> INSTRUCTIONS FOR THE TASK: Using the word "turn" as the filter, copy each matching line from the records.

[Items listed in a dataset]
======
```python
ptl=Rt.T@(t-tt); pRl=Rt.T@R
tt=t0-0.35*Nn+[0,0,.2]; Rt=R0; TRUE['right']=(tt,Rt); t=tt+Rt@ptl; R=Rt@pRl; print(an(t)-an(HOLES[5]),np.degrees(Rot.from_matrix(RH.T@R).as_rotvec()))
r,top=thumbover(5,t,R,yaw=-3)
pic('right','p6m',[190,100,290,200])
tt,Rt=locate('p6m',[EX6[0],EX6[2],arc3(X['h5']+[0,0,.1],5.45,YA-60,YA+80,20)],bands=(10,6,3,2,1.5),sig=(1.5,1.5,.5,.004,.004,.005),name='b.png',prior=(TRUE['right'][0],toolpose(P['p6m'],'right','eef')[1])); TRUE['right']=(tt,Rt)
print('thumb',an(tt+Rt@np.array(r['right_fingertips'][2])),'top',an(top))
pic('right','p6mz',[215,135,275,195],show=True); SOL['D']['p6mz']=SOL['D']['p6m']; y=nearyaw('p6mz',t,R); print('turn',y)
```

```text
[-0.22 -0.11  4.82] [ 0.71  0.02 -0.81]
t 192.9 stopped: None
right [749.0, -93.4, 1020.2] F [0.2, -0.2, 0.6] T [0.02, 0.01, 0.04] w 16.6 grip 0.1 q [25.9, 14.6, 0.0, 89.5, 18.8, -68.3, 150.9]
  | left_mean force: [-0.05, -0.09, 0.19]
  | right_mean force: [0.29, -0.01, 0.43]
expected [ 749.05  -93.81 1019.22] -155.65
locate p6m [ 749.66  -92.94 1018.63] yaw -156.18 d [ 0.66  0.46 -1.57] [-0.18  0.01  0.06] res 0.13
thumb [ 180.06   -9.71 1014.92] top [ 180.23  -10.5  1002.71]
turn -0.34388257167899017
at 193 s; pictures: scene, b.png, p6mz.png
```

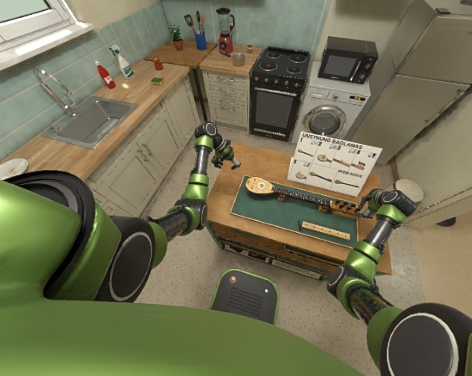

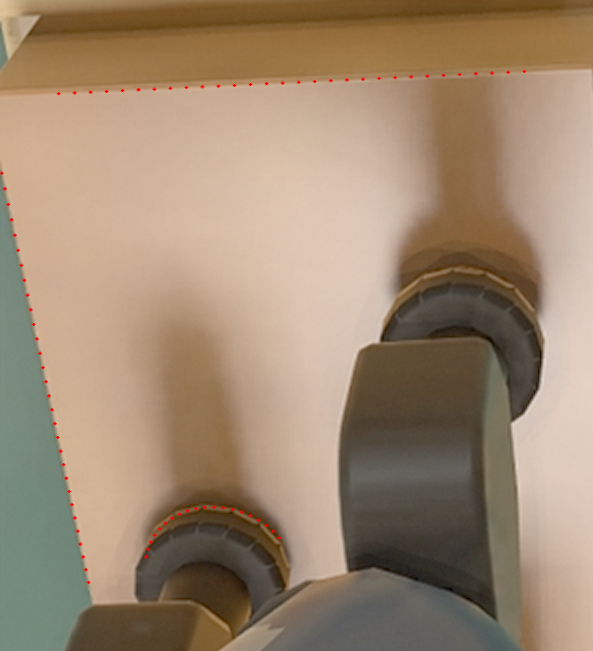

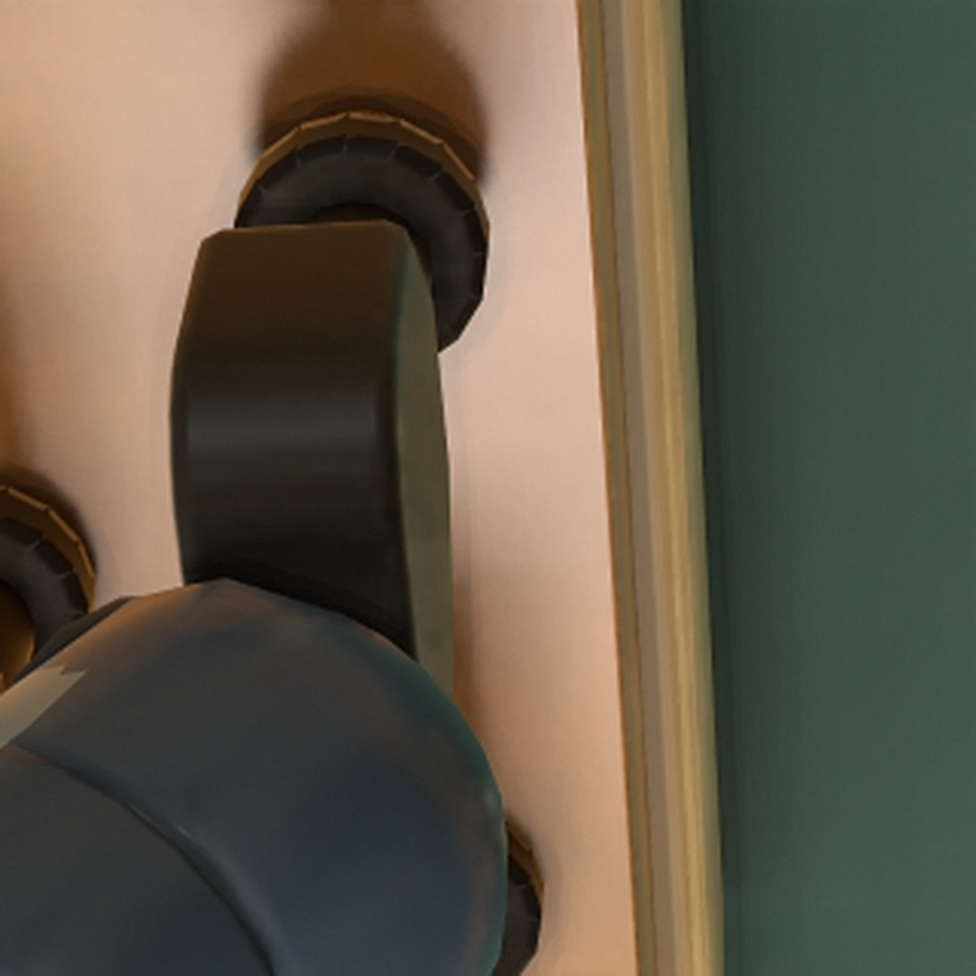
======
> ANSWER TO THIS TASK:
pic('right','p6mz',[215,135,275,195],show=True); SOL['D']['p6mz']=SOL['D']['p6m']; y=nearyaw('p6mz',t,R); print('turn',y)
turn -0.34388257167899017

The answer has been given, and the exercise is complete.